Nasotracheal Intubation under Fiber bronchoscopy: The Only Option in a Patient with Bilateral Arthrosis of the Temporomandibular Joint
Authors: Carlota Gordaliza*, Rocío Gutiérrez-Bustillo, María Pérez-Herrero
*Corresponding Author: Carlota Gordaliza, Servicio de Anestesiología y Reanimación. Hospital Clínico Universitario de Valladolid, Spain
Servicio de Anestesiología y Reanimación. Hospital Clínico Universitario de Valladolid, Spain
Received Date: 24 June 2022
Accepted Date: 27 June 2022
Published Date: 30 June 2022
Citation: Gordaliza C, Gutiérrez-Bustillo R, Pérez-Herrero M (2022) Nasotracheal Intubation under Fiber bronchoscopy: The Only Option in a Patient with Bilateral Arthrosis of the Temporomandibular Joint. Ann Case Rep 7: 880. DOI: https://doi.org/10.29011/2574-7754.100880
Abstract
Osteoarthritis of the Temporomandibular Joint (TMJ) is characterized by deterioration and abrasion of the articular cartilage and soft tissue surfaces that is accompanied by thickening and remodeling of the underlying bone. Patients report pain, jaw muscle fatigue, stiffness, and reduced mobility. Surgical treatment should be considered after failure of other non-invasive methods and if quality of life is significantly affected. TMJ disorders fall into the category of difficult airway and Nasotracheal intubation with optical fiber optic bronchoscopy with the patient awake is the technique of choice [1].

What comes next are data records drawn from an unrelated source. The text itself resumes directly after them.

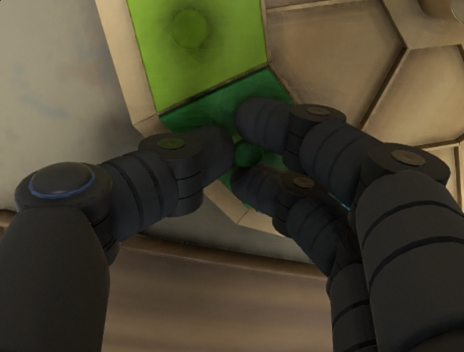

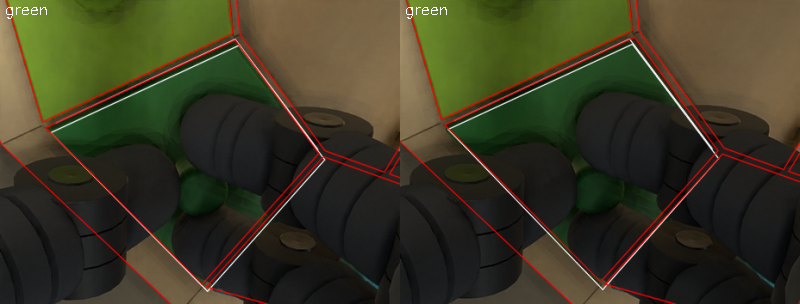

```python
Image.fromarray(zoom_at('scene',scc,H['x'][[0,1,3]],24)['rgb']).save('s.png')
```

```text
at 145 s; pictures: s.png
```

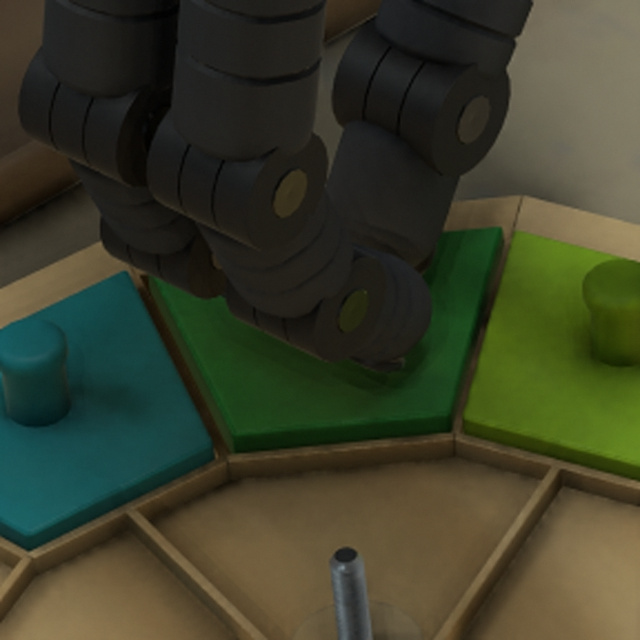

Keywords: Osteoarthritis; Temporomandibular joint; Difficult airway; Fiber optic bronchoscope
Case Presentation
We present the case of a 43-year-old woman with severe temporomandibular osteoarthritis (Figure 1, 2) who underwent surgery for the placement of bilateral prostheses (Figure 3). As background, he presented an adaptive disorder, second-degree Mobitz I atrioventricular block and hypervagotonia with a history of vasovagal syncope and cardiorespiratory arrest in two TMJ repair operations under general anesthesia.

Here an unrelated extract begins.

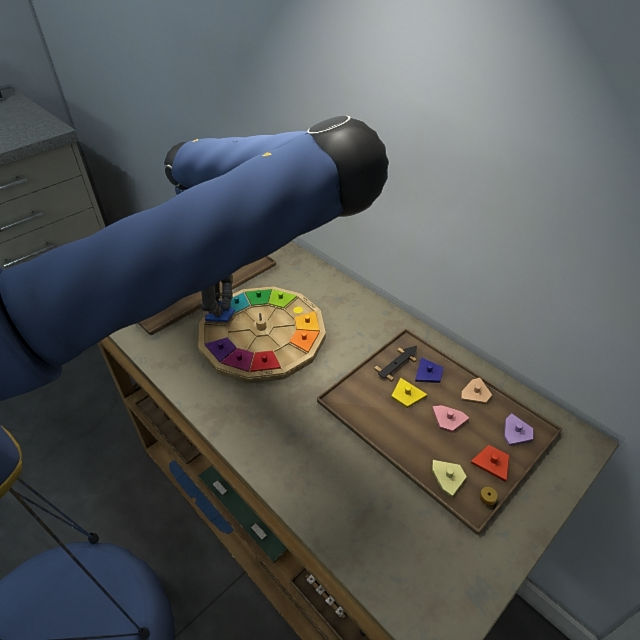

Before the surgery, we obtained consent for the publication of the case, the anesthetic-surgical risks of the intervention were reported, and the implantation of a temporary perioperative external pacemaker was scheduled. The airway examination revealed retrognathia, inability to open the mouth (maximum 2 cm), which made it difficult to assess Mallampati, and an intratracheal diameter of 1.7 cm (measured by ultrasonography with a linear probe in the transverse cervical axis).

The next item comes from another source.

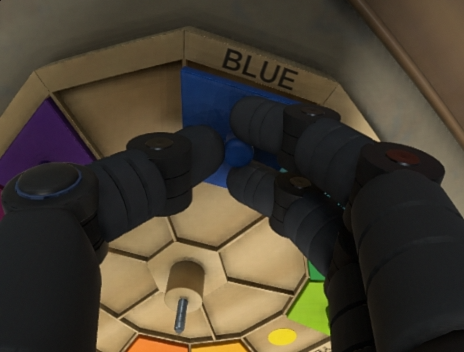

Nasotracheal intubation with a 3-mm Ambu® aScope™ Fiberoptic Bronchoscope is planned, under sedation with intravenous midazolam 2 mg and topical anesthesia of the upper airway with 0.4% lidocaine nebulization. A ringed tube of size 6.0 is chosen. As a nasal preparation, oxymetazoline is applied at 0.5 mg/ml, 1 ml per nostril. Sevoflurane is then administered via face mask for one minute before fiberoptic bronchoscopy. During the intubation maneuver, it is necessary to perform a jaw thrust maneuver to achieve a partial view of the vocal cords. Once the vocal cords are visualized, instillations of 0.4% lidocaine are applied “as you go” to facilitate the infraglottic penetration of the fiberscope and the tracheal tube. At the end of the intervention and with recovery of consciousness and spontaneous ventilation, the patient was extubated without complications and transferred to the post-anesthetic recovery unit.
Discussion
Patients suffering from TMJ pathology, especially in cases of severe limitation of mouth opening, pose a challenge for all professionals involved in airway management. Airway exploration and planning should be as complete as possible. In the case of a mouth opening of less than 20 mm, the classic assessment scales are difficult to apply, the introduction of the laryngoscope blade may be impossible and may even aggravate joint injuries. These patients usually associate trismus refractory to general anesthesia and neuromuscular relaxation (unlike trismus secondary to pain). Therefore, in most cases, intubation using a fiberoptic bronchoscope is usually necessary, either oral or nasal.